Rose Nneoma Abba

Hi,

I’m an artist and researcher building a life where I produce, manage, and circulate beauty and knowledge, while making a positive difference in how the pursuit of knowledge is valued in post-colonial societies. Welcome to my workshop, Studio Styles.

As a secondary school student, I had committed myself to Chinua Achebe’s calling in his 1998 book Home and Exile to “others who may believe with me that a universal civilization is nowhere yet in sight” to join the “war against dispossession” through the “re-storying” of colonized people.

Then, as an undergraduate studying History, Literature, and Cultural Theory in London, I hit a wall when I found that I could not access as much historical and cultural data as I needed to explore the questions I had about my Nigerian society. Out of the frustrations I encountered over similar limits during my master's degree in History at Oxford, Studio Styles was born. In its first year (2020), I produced documentary projects on architecture, the built environment, religious and youth cultures in South-East Nigeria, in a double effort to make potential archival material as well as understand the barriers to documentary and archival production in Nigeria.

I returned to Nigeria after my master’s to embark on a four-year independent research project as Studio Styles, asking, How are Nigerians making a living, finding belonging, and creating meaning in their lives today? In the process, I worked as a freelance journalist, researcher, and photographer with projects published and screened in the likes of the BFI (UK), LACMA (US), Art Jameel (UAE), The Republic (NG), Le Temps (CH), and Heinrich Böll Foundation (DE/NG). I also took up numerous fellowships at institutions such as the Royal African Society’s African Arguments (UK), Zeitz MOCAA (SA), DOCOMOMO International, the Open Society Foundations, and the Goethe-Institut Nigeria through which I gained exposure to and experience in global arts and culture writing, research, production, preservation, and management.

Through this four-year project, treating the everyday as archive, the informal as theory, and the personal as data, I found that in Nigerian life, the social, moral, spiritual, and imaginative economies are the immaterial engine driving the nation’s material conditions, its politics, and financial economy.

And the fundamental challenge—at the level of ideas—of Nigerian life that I am most concerned with and most equipped to address is disconnection: from one’s self, community, history, and the environment.

In response to this challenge, I’m propagating a theory of knowledge as relational continuity: Life continually improvises intelligence; to know is to stay in rhythm with that improvisation, rather than to possess anything.

In this framework, the pursuit of knowledge is a pursuit of social healing, one that requires both contact and distance, rhythm and rest. Healing, here, does not mean erasing the wound but restoring our capacity to dig deep where we stand, and making visible the many ways—generative and destructive—we have responded to the problems of our world.

My current thinking owes a lot to Ayi Kwei Armah’s novel The Healers, Jacques Depelchin’s Silences in African History, Paolo Freire’s Pedagogy of the Oppressed, and Tsitsi Dangaremba’s novel Nervous Conditions.

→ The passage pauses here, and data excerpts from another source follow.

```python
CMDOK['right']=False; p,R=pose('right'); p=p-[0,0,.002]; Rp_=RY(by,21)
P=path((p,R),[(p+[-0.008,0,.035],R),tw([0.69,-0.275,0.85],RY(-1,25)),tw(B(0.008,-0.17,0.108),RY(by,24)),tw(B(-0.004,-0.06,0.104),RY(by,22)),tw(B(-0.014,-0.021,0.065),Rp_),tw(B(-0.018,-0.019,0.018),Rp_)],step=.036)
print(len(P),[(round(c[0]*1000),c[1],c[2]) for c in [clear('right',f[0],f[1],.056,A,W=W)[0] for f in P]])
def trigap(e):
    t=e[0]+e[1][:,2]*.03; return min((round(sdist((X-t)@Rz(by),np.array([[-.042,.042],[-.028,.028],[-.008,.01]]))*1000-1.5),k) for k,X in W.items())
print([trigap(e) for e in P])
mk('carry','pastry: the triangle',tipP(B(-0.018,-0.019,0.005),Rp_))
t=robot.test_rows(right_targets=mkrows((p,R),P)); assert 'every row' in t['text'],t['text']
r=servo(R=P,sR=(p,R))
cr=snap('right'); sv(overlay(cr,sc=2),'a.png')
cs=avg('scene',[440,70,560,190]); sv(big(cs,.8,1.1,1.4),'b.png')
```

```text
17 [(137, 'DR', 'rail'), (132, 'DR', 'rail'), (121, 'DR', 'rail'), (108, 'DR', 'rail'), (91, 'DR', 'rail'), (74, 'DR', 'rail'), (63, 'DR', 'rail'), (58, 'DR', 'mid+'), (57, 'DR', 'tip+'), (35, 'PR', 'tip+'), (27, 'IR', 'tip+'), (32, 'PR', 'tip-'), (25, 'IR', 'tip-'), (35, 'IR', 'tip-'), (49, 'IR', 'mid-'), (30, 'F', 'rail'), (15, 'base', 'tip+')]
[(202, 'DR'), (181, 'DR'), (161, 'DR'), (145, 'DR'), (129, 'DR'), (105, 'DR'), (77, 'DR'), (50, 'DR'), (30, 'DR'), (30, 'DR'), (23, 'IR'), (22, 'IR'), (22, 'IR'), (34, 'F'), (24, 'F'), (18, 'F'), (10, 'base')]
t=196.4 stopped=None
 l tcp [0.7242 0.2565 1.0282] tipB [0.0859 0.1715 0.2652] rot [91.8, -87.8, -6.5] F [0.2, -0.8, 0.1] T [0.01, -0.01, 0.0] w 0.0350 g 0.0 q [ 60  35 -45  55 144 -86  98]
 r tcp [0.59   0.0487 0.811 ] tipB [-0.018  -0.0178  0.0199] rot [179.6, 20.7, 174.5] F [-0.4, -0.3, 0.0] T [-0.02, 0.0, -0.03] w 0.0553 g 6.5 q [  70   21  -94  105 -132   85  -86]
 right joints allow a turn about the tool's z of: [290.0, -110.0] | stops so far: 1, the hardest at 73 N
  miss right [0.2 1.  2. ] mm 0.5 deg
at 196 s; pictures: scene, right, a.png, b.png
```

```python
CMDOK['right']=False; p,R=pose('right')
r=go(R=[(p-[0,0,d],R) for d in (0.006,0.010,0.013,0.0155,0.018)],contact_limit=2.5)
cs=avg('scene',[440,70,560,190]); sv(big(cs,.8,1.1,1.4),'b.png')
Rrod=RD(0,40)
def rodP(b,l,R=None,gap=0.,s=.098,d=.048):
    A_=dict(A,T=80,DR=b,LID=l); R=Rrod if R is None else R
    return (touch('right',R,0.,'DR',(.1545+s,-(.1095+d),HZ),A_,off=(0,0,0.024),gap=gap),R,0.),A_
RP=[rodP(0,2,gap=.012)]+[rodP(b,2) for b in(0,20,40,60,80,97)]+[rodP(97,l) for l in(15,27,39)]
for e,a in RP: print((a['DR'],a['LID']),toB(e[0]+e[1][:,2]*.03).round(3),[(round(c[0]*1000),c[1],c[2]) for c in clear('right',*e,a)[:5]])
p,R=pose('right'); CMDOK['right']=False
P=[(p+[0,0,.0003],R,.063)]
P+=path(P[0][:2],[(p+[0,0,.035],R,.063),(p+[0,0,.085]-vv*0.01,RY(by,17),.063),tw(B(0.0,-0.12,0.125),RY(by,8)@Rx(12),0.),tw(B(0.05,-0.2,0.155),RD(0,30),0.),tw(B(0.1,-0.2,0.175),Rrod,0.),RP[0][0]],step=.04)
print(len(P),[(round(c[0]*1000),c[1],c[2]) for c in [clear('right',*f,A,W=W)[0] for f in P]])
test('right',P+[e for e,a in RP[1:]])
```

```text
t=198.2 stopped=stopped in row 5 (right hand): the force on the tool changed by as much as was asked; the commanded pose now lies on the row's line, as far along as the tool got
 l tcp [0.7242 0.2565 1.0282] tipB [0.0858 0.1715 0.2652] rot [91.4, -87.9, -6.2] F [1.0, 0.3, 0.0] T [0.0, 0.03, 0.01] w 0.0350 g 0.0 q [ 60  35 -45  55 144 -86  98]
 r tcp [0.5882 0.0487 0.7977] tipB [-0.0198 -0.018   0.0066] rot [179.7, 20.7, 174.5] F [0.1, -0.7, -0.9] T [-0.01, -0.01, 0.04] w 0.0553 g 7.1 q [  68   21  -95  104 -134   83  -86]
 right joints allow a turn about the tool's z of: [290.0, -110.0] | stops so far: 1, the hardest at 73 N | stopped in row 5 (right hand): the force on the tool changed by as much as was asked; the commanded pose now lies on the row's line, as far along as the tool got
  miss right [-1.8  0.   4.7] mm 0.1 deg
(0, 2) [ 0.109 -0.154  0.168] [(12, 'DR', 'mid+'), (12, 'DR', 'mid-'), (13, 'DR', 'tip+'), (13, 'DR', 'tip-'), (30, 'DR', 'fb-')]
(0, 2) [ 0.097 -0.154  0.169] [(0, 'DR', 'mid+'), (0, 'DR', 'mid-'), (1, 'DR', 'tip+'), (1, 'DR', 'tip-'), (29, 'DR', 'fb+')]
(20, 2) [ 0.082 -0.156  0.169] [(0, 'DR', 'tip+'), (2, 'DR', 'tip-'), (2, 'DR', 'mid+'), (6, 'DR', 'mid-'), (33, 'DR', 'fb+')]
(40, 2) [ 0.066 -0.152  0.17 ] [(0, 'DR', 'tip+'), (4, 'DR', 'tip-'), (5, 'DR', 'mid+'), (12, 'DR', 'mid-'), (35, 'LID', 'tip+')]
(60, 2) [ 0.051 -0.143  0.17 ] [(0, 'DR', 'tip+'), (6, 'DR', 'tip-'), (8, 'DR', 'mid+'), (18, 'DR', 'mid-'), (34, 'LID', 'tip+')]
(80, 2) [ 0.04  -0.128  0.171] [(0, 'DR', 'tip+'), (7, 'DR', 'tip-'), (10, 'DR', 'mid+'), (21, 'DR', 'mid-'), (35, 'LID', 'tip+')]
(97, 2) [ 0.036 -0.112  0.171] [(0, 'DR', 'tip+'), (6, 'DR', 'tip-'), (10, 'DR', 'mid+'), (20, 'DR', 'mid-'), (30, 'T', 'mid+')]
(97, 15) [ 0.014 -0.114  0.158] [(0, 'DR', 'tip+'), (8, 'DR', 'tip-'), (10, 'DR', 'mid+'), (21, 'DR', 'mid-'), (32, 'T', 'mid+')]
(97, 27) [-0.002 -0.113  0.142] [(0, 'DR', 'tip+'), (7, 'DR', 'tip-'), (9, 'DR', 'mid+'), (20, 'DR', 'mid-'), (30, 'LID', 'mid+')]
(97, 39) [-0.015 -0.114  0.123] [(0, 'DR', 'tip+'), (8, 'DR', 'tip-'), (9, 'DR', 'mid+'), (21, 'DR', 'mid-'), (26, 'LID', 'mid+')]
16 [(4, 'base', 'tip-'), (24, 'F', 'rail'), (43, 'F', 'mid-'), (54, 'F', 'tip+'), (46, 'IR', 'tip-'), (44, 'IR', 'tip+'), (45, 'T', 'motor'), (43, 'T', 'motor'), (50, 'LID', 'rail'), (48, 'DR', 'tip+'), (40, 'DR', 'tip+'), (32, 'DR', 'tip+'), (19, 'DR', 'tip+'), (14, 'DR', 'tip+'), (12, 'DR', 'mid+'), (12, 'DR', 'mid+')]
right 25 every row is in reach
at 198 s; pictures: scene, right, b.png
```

The output of this four-year endeavour is a constellation of five prototype projects, each addressing the crisis of disconnection through a different register, and modelling different ways knowledge as relational continuity offers a foundation of social healing: dialogue (podcast), lived experience narrative (anthology), economic research for policy, an archive of collective imagination (documentary series), and embodiment (film).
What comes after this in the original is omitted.